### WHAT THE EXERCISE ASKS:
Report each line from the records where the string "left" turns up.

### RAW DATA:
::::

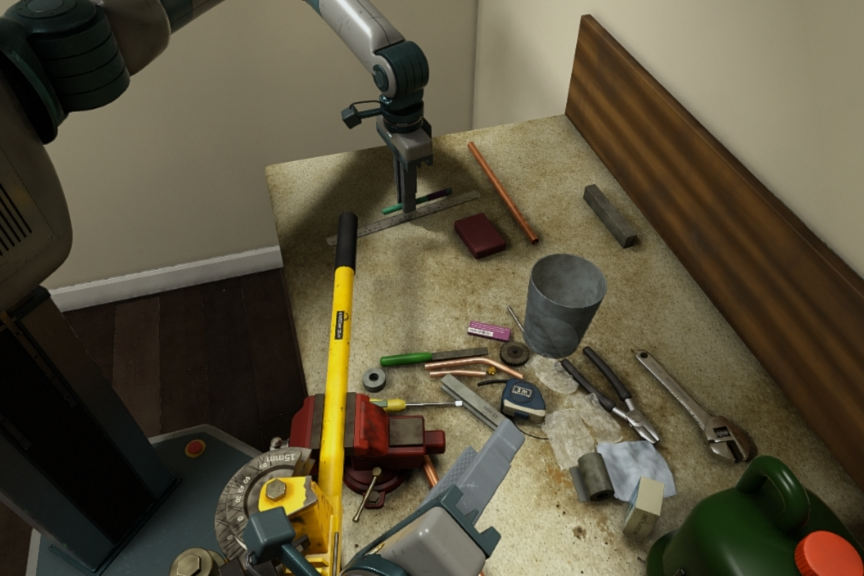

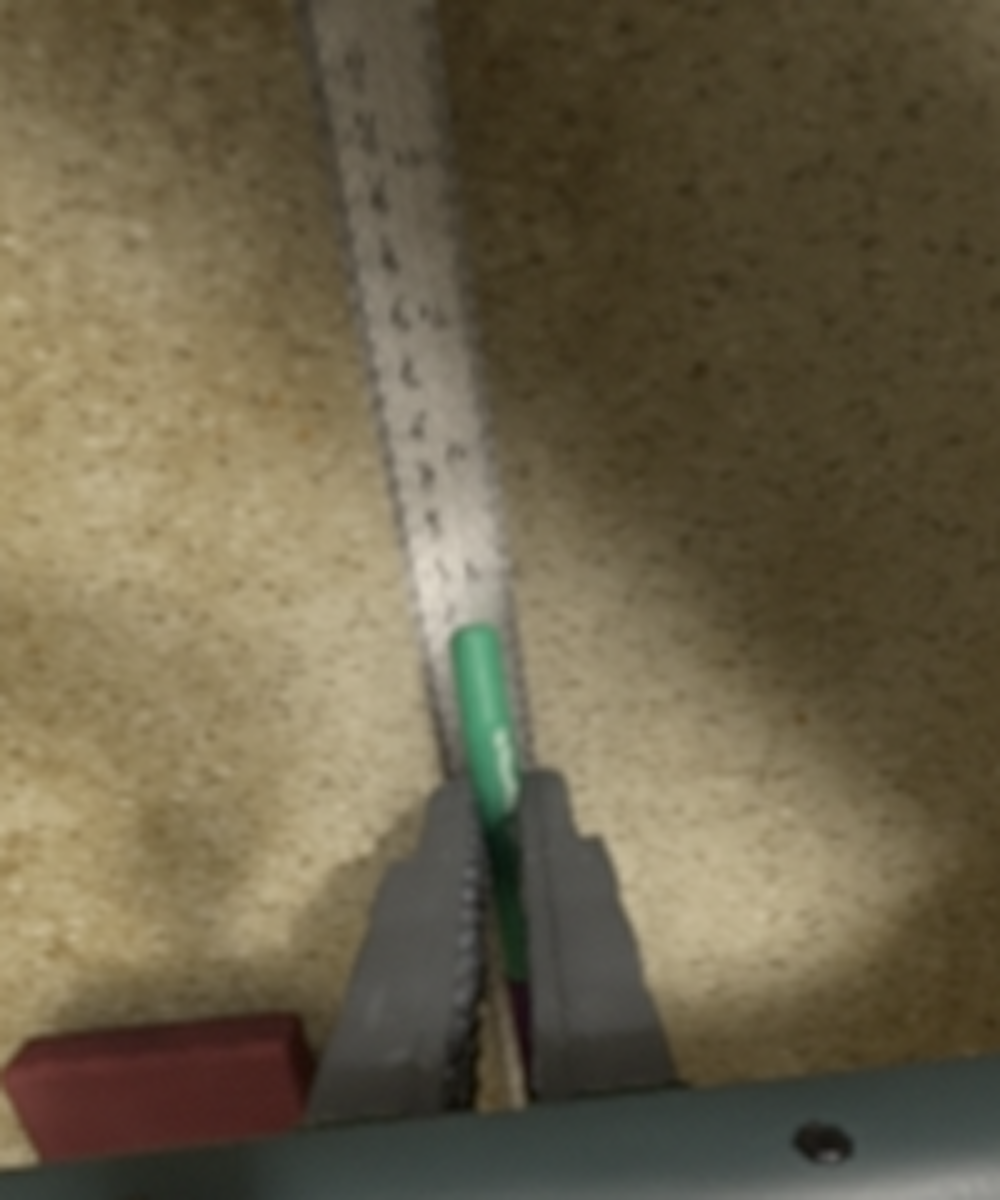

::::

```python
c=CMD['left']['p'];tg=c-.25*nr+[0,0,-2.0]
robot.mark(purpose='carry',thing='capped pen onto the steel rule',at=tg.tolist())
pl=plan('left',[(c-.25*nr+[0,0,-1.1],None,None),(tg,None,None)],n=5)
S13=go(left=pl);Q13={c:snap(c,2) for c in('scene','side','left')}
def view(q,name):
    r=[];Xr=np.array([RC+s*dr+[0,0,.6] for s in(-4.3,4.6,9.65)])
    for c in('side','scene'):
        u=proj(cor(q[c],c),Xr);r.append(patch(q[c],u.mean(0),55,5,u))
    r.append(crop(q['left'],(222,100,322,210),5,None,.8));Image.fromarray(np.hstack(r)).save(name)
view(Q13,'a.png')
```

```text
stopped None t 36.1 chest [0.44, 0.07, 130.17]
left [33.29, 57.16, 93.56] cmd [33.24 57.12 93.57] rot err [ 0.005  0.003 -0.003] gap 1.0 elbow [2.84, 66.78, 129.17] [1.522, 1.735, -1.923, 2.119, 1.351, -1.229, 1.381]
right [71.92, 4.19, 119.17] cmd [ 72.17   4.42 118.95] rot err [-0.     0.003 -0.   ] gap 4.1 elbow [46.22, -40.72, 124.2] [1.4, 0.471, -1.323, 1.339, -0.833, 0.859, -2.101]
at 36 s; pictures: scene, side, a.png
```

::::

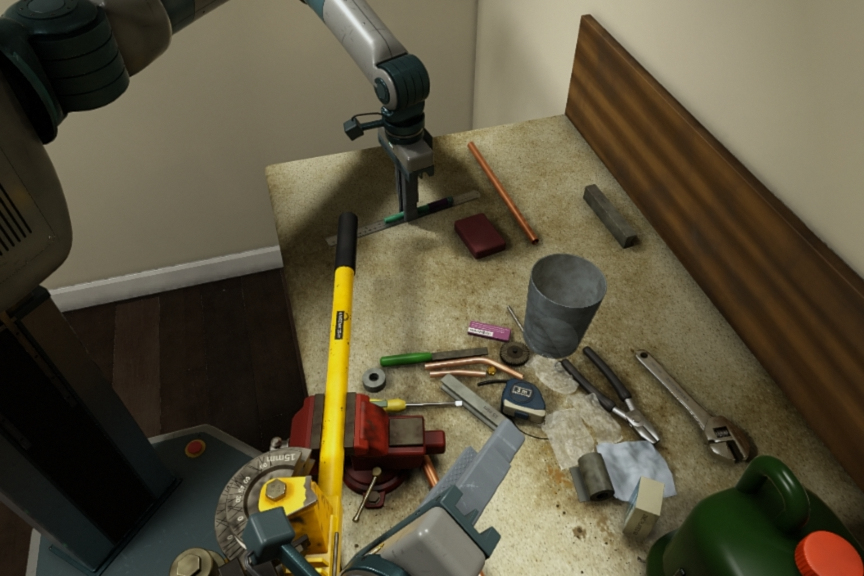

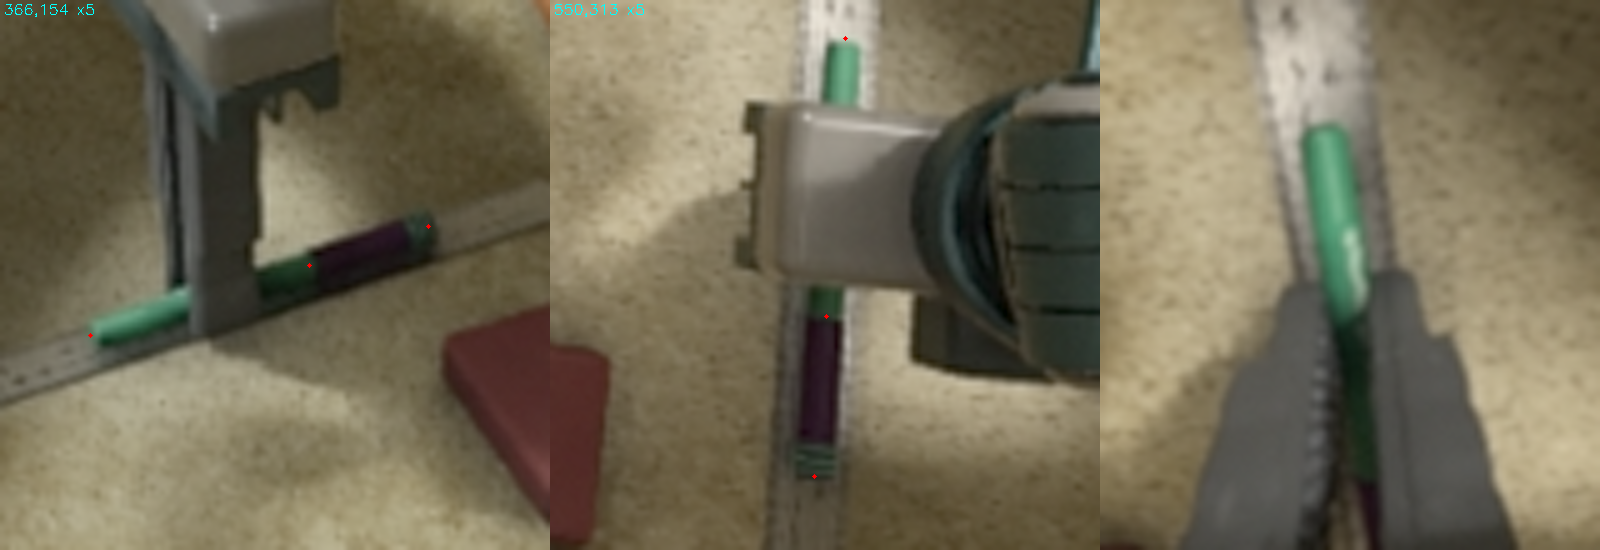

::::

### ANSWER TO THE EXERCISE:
c=CMD['left']['p'];tg=c-.25*nr+[0,0,-2.0]
pl=plan('left',[(c-.25*nr+[0,0,-1.1],None,None),(tg,None,None)],n=5)
S13=go(left=pl);Q13={c:snap(c,2) for c in('scene','side','left')}
    r.append(crop(q['left'],(222,100,322,210),5,None,.8));Image.fromarray(np.hstack(r)).save(name)
left [33.29, 57.16, 93.56] cmd [33.24 57.12 93.57] rot err [ 0.005  0.003 -0.003] gap 1.0 elbow [2.84, 66.78, 129.17] [1.522, 1.735, -1.923, 2.119, 1.351, -1.229, 1.381]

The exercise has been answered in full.